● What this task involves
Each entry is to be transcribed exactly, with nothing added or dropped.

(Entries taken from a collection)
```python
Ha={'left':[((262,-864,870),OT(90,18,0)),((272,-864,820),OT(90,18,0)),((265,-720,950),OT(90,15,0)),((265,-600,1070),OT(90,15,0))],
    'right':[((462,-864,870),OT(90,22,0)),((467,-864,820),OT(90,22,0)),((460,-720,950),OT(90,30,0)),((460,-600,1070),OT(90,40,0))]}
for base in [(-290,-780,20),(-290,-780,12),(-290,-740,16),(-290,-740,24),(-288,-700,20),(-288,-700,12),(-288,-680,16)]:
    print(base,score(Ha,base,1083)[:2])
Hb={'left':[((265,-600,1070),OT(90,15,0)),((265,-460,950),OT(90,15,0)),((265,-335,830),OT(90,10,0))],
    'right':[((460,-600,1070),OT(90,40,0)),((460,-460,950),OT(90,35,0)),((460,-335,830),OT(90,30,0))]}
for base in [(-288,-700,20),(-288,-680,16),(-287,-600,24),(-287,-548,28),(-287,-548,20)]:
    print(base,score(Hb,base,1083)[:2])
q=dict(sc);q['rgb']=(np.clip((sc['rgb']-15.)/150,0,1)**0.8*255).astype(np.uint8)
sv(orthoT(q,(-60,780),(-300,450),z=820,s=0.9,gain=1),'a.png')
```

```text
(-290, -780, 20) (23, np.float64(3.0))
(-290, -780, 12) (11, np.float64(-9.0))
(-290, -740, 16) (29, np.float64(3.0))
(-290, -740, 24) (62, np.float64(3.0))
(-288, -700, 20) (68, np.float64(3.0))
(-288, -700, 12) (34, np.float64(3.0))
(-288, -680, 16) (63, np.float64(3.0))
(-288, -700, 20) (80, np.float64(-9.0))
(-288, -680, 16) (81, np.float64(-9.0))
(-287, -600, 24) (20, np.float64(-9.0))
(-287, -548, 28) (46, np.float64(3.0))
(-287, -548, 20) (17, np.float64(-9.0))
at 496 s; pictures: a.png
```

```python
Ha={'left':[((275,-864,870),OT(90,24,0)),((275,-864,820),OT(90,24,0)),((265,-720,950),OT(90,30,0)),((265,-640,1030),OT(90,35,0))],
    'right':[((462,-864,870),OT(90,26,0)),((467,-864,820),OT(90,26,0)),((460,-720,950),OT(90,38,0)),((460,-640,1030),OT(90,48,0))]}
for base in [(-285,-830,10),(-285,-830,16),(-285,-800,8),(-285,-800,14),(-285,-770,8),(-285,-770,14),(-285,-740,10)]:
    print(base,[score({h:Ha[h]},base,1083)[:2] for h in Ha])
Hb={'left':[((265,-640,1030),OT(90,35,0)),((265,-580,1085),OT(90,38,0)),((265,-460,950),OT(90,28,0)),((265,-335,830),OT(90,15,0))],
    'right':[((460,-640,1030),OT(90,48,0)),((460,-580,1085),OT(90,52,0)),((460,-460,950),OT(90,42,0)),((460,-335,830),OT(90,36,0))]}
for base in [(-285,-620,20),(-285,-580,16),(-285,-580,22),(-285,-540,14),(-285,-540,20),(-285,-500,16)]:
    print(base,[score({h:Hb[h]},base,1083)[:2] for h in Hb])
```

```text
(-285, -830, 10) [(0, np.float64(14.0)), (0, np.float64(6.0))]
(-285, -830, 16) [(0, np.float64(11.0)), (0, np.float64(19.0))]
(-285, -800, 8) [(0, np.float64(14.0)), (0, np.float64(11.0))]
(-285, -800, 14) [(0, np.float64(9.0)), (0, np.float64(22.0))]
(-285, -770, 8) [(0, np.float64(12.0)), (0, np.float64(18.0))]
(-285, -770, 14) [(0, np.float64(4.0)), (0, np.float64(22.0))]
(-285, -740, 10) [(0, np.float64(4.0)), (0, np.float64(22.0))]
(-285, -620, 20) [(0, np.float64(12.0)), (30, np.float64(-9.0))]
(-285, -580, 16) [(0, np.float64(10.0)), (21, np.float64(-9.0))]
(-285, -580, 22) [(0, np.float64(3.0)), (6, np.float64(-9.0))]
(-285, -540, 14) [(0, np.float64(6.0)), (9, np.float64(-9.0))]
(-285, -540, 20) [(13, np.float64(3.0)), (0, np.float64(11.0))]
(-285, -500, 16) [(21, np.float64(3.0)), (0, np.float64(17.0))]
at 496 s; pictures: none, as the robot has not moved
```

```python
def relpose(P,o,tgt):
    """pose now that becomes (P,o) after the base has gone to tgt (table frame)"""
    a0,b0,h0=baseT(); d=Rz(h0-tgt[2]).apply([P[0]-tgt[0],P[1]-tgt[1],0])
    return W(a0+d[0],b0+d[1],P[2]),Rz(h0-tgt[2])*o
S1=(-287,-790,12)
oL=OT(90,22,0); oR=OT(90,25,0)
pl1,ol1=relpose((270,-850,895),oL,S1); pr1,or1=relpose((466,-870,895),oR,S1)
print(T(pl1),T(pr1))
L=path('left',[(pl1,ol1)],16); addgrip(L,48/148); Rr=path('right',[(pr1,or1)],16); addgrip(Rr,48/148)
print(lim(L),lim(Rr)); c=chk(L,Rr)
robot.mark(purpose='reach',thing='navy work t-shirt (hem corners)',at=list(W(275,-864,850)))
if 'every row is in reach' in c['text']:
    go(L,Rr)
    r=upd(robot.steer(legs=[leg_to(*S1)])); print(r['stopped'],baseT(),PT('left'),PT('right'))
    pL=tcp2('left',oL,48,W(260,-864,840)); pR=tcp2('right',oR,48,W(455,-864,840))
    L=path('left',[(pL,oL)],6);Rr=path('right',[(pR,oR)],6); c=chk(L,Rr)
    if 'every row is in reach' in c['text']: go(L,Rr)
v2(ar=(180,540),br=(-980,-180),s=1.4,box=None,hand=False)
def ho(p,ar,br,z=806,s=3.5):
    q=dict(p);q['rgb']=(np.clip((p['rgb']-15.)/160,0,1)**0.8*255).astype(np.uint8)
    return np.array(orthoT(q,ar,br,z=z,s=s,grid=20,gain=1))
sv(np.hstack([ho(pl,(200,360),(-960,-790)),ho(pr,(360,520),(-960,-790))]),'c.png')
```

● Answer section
```python
Ha={'left':[((262,-864,870),OT(90,18,0)),((272,-864,820),OT(90,18,0)),((265,-720,950),OT(90,15,0)),((265,-600,1070),OT(90,15,0))],
    'right':[((462,-864,870),OT(90,22,0)),((467,-864,820),OT(90,22,0)),((460,-720,950),OT(90,30,0)),((460,-600,1070),OT(90,40,0))]}
for base in [(-290,-780,20),(-290,-780,12),(-290,-740,16),(-290,-740,24),(-288,-700,20),(-288,-700,12),(-288,-680,16)]:
    print(base,score(Ha,base,1083)[:2])
Hb={'left':[((265,-600,1070),OT(90,15,0)),((265,-460,950),OT(90,15,0)),((265,-335,830),OT(90,10,0))],
    'right':[((460,-600,1070),OT(90,40,0)),((460,-460,950),OT(90,35,0)),((460,-335,830),OT(90,30,0))]}
for base in [(-288,-700,20),(-288,-680,16),(-287,-600,24),(-287,-548,28),(-287,-548,20)]:
    print(base,score(Hb,base,1083)[:2])
q=dict(sc);q['rgb']=(np.clip((sc['rgb']-15.)/150,0,1)**0.8*255).astype(np.uint8)
sv(orthoT(q,(-60,780),(-300,450),z=820,s=0.9,gain=1),'a.png')
```

```text
(-290, -780, 20) (23, np.float64(3.0))
(-290, -780, 12) (11, np.float64(-9.0))
(-290, -740, 16) (29, np.float64(3.0))
(-290, -740, 24) (62, np.float64(3.0))
(-288, -700, 20) (68, np.float64(3.0))
(-288, -700, 12) (34, np.float64(3.0))
(-288, -680, 16) (63, np.float64(3.0))
(-288, -700, 20) (80, np.float64(-9.0))
(-288, -680, 16) (81, np.float64(-9.0))
(-287, -600, 24) (20, np.float64(-9.0))
(-287, -548, 28) (46, np.float64(3.0))
(-287, -548, 20) (17, np.float64(-9.0))
at 496 s; pictures: a.png
```

```python
Ha={'left':[((275,-864,870),OT(90,24,0)),((275,-864,820),OT(90,24,0)),((265,-720,950),OT(90,30,0)),((265,-640,1030),OT(90,35,0))],
    'right':[((462,-864,870),OT(90,26,0)),((467,-864,820),OT(90,26,0)),((460,-720,950),OT(90,38,0)),((460,-640,1030),OT(90,48,0))]}
for base in [(-285,-830,10),(-285,-830,16),(-285,-800,8),(-285,-800,14),(-285,-770,8),(-285,-770,14),(-285,-740,10)]:
    print(base,[score({h:Ha[h]},base,1083)[:2] for h in Ha])
Hb={'left':[((265,-640,1030),OT(90,35,0)),((265,-580,1085),OT(90,38,0)),((265,-460,950),OT(90,28,0)),((265,-335,830),OT(90,15,0))],
    'right':[((460,-640,1030),OT(90,48,0)),((460,-580,1085),OT(90,52,0)),((460,-460,950),OT(90,42,0)),((460,-335,830),OT(90,36,0))]}
for base in [(-285,-620,20),(-285,-580,16),(-285,-580,22),(-285,-540,14),(-285,-540,20),(-285,-500,16)]:
    print(base,[score({h:Hb[h]},base,1083)[:2] for h in Hb])
```

```text
(-285, -830, 10) [(0, np.float64(14.0)), (0, np.float64(6.0))]
(-285, -830, 16) [(0, np.float64(11.0)), (0, np.float64(19.0))]
(-285, -800, 8) [(0, np.float64(14.0)), (0, np.float64(11.0))]
(-285, -800, 14) [(0, np.float64(9.0)), (0, np.float64(22.0))]
(-285, -770, 8) [(0, np.float64(12.0)), (0, np.float64(18.0))]
(-285, -770, 14) [(0, np.float64(4.0)), (0, np.float64(22.0))]
(-285, -740, 10) [(0, np.float64(4.0)), (0, np.float64(22.0))]
(-285, -620, 20) [(0, np.float64(12.0)), (30, np.float64(-9.0))]
(-285, -580, 16) [(0, np.float64(10.0)), (21, np.float64(-9.0))]
(-285, -580, 22) [(0, np.float64(3.0)), (6, np.float64(-9.0))]
(-285, -540, 14) [(0, np.float64(6.0)), (9, np.float64(-9.0))]
(-285, -540, 20) [(13, np.float64(3.0)), (0, np.float64(11.0))]
(-285, -500, 16) [(21, np.float64(3.0)), (0, np.float64(17.0))]
at 496 s; pictures: none, as the robot has not moved
```

```python
def relpose(P,o,tgt):
    """pose now that becomes (P,o) after the base has gone to tgt (table frame)"""
    a0,b0,h0=baseT(); d=Rz(h0-tgt[2]).apply([P[0]-tgt[0],P[1]-tgt[1],0])
    return W(a0+d[0],b0+d[1],P[2]),Rz(h0-tgt[2])*o
S1=(-287,-790,12)
oL=OT(90,22,0); oR=OT(90,25,0)
pl1,ol1=relpose((270,-850,895),oL,S1); pr1,or1=relpose((466,-870,895),oR,S1)
print(T(pl1),T(pr1))
L=path('left',[(pl1,ol1)],16); addgrip(L,48/148); Rr=path('right',[(pr1,or1)],16); addgrip(Rr,48/148)
print(lim(L),lim(Rr)); c=chk(L,Rr)
robot.mark(purpose='reach',thing='navy work t-shirt (hem corners)',at=list(W(275,-864,850)))
if 'every row is in reach' in c['text']:
    go(L,Rr)
    r=upd(robot.steer(legs=[leg_to(*S1)])); print(r['stopped'],baseT(),PT('left'),PT('right'))
    pL=tcp2('left',oL,48,W(260,-864,840)); pR=tcp2('right',oR,48,W(455,-864,840))
    L=path('left',[(pL,oL)],6);Rr=path('right',[(pR,oR)],6); c=chk(L,Rr)
    if 'every row is in reach' in c['text']: go(L,Rr)
v2(ar=(180,540),br=(-980,-180),s=1.4,box=None,hand=False)
def ho(p,ar,br,z=806,s=3.5):
    q=dict(p);q['rgb']=(np.clip((p['rgb']-15.)/160,0,1)**0.8*255).astype(np.uint8)
    return np.array(orthoT(q,ar,br,z=z,s=s,grid=20,gain=1))
sv(np.hstack([ho(pl,(200,360),(-960,-790)),ho(pr,(360,520),(-960,-790))]),'c.png')
```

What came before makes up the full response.